According to TS Lombard, these are natural effects of the Federal Reserve embarking on an aggressive quantitative tightening policy that has included consistent interest rate hikes and an ongoing reduction of its balance sheet.
“We knew that after a decade of perma low rates and quantitative easing, built-up stress would expose vulnerabilities that feed into the real economy and markets,” TS Lombard’s Skylar Montgomery wrote. “SVB is the latest victim of rising rates, but the large (i.e. systemically important) banks are not at risk.”
The SPDR S&P Banking ETF, which mostly owns large cap US banks, has dropped 23% since the start of March, representing one of its swiftest declines on record. The sell-off continued on Wednesday, with shares of JPMorgan, Bank of America, and Wells Fargo all falling more than 4%.
According to Montgomery, the sell-off is over done, even if an economic recession does materialize.
“The SVB crisis has meant a significant tightening in financial conditions, which, in effect, is having a similar impact to that of another Fed hike… The SVB crisis raises our conviction in [our recession] call.

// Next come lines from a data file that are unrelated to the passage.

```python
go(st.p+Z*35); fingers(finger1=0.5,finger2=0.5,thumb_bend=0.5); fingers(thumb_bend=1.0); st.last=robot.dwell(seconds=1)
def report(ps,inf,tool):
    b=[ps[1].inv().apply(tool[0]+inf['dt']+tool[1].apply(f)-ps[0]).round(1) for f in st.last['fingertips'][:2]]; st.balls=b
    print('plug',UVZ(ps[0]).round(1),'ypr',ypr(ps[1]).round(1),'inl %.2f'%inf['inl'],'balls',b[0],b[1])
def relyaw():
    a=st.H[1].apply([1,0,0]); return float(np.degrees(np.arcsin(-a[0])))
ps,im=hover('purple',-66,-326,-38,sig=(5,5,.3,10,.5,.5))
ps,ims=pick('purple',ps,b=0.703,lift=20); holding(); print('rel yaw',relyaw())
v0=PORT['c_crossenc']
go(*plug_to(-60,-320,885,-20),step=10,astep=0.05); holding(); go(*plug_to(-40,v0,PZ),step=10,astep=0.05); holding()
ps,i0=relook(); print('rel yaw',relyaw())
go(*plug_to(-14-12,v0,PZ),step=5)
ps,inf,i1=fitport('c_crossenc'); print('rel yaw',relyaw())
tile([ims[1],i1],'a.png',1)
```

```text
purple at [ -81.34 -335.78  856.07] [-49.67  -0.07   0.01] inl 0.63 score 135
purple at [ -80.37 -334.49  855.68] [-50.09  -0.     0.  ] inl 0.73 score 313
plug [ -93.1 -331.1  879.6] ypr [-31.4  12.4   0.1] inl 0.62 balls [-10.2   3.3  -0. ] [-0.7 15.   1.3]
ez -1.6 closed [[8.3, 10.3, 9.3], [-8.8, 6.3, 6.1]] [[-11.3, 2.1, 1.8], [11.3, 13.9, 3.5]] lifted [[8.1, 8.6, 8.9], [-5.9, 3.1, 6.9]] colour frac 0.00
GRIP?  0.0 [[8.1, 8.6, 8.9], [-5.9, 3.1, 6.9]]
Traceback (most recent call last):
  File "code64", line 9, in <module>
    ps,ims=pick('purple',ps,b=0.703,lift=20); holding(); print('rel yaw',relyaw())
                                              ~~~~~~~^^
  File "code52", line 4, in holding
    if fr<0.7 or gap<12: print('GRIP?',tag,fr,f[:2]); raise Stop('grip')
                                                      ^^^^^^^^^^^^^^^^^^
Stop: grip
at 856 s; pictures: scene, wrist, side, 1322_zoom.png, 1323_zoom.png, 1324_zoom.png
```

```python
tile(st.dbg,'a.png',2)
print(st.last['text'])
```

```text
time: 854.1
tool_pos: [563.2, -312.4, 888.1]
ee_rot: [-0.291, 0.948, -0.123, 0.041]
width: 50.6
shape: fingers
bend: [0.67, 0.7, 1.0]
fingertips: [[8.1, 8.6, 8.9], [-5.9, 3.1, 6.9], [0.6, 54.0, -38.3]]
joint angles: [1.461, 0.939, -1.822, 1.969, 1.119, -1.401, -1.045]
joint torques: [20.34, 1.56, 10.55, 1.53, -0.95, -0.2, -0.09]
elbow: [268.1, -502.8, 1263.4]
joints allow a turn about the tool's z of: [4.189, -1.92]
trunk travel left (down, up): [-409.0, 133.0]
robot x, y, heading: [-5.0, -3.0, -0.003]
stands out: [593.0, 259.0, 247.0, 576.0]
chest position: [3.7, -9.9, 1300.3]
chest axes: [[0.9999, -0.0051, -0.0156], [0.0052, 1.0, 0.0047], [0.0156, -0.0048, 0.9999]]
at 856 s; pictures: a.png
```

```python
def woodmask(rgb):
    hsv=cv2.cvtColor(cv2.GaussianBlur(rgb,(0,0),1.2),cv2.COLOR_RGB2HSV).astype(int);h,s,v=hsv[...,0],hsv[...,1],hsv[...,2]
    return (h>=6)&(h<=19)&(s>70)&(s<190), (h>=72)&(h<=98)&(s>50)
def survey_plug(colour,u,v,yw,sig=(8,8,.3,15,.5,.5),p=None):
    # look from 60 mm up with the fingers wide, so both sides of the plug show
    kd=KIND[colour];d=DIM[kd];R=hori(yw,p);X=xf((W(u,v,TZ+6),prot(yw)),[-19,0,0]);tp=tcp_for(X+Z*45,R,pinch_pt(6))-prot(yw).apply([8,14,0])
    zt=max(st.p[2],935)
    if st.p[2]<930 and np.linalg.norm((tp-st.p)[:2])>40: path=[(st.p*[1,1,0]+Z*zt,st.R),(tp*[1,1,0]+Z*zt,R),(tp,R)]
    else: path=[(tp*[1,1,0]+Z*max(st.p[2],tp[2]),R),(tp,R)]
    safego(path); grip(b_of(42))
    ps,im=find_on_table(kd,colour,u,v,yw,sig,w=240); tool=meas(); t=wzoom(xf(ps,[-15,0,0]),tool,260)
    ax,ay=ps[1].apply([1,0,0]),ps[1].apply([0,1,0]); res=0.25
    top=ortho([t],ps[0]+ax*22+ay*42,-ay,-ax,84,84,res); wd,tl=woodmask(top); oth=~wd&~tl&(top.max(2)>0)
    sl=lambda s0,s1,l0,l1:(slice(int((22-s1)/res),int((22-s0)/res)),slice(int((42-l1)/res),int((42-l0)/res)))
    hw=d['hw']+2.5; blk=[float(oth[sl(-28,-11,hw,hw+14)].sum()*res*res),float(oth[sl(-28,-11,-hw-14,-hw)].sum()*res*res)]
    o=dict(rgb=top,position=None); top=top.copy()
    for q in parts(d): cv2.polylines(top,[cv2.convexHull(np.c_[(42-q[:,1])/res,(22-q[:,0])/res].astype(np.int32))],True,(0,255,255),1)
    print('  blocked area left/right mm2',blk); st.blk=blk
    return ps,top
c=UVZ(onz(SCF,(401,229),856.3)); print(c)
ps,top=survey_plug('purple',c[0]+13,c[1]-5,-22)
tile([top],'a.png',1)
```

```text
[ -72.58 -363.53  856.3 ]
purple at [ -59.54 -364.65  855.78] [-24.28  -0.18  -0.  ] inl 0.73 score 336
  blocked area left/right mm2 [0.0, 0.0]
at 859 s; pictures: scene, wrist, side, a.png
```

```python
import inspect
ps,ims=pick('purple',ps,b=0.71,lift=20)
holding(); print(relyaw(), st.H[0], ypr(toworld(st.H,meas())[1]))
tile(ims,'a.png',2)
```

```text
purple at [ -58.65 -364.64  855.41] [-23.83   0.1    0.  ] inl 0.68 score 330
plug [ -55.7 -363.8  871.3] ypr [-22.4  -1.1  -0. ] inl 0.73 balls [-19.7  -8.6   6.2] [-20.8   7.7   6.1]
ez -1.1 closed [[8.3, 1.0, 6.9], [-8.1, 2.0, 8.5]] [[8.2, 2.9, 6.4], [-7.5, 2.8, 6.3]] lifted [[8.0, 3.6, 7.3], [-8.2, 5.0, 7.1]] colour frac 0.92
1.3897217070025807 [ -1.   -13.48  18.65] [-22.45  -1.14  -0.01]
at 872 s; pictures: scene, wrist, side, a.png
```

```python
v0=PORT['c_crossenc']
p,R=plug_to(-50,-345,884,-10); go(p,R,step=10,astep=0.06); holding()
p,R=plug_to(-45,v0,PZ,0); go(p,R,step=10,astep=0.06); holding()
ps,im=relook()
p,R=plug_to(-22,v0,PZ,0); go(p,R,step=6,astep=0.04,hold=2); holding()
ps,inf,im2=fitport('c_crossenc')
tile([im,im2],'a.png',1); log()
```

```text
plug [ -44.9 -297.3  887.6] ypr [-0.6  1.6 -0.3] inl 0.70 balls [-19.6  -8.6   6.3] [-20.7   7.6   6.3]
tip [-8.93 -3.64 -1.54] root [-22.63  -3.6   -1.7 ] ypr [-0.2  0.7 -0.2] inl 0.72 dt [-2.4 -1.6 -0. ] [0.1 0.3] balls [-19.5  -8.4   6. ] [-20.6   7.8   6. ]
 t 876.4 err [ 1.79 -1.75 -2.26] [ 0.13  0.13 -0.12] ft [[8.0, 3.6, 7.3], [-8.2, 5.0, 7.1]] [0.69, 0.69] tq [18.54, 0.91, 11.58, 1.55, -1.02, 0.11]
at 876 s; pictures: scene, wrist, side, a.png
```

However, the market reaction in the short term looks to be overdone; we tactically buy US large cap banks,” Montgomery said.
Large cap banks have been a beneficiary of the SVB failure, with Bank of America attracting $15 billion in new deposits in a matter of days, while JPMorgan also reportedly received a lot of inbound interest from new clients. And the valuations on large cap bank stocks are not stretched.
JPMorgan trades at a price-to-earnings ratio of 10.5x, well below its five-year average of 12.1x, while Bank of America trades at price-to-earnings ratio of 8.9x, well below its five-year average of 12.8x. Meanwhile, the S&P 500 currently trades at a price-to-earnings ratio of about 20x.